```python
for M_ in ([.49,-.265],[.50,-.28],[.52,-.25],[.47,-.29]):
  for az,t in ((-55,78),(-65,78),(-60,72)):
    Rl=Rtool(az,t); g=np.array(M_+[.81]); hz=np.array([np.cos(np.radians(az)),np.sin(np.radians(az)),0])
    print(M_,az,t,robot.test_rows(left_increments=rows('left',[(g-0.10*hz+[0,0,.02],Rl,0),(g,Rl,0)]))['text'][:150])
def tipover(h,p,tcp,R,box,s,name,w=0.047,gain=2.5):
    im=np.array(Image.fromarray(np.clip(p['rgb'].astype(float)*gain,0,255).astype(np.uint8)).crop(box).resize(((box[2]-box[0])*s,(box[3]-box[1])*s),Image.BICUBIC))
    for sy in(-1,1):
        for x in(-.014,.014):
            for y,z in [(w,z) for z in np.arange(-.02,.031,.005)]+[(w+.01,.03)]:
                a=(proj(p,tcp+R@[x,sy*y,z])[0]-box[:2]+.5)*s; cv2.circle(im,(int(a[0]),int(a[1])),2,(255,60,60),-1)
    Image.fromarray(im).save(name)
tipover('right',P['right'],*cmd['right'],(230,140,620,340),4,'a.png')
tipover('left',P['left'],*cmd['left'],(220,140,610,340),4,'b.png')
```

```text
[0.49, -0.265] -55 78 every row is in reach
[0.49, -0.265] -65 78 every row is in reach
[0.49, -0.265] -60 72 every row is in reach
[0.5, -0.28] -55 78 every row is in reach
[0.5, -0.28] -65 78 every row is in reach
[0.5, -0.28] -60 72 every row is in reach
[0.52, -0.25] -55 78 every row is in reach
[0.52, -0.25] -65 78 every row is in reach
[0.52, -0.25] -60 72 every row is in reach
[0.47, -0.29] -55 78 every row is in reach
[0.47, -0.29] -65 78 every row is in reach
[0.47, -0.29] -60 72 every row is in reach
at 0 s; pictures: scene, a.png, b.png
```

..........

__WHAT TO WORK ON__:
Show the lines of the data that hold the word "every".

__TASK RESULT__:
[0.49, -0.265] -55 78 every row is in reach
[0.49, -0.265] -65 78 every row is in reach
[0.49, -0.265] -60 72 every row is in reach
[0.5, -0.28] -55 78 every row is in reach
[0.5, -0.28] -65 78 every row is in reach
[0.5, -0.28] -60 72 every row is in reach
[0.52, -0.25] -55 78 every row is in reach
[0.52, -0.25] -65 78 every row is in reach
[0.52, -0.25] -60 72 every row is in reach
[0.47, -0.29] -55 78 every row is in reach
[0.47, -0.29] -65 78 every row is in reach
[0.47, -0.29] -60 72 every row is in reach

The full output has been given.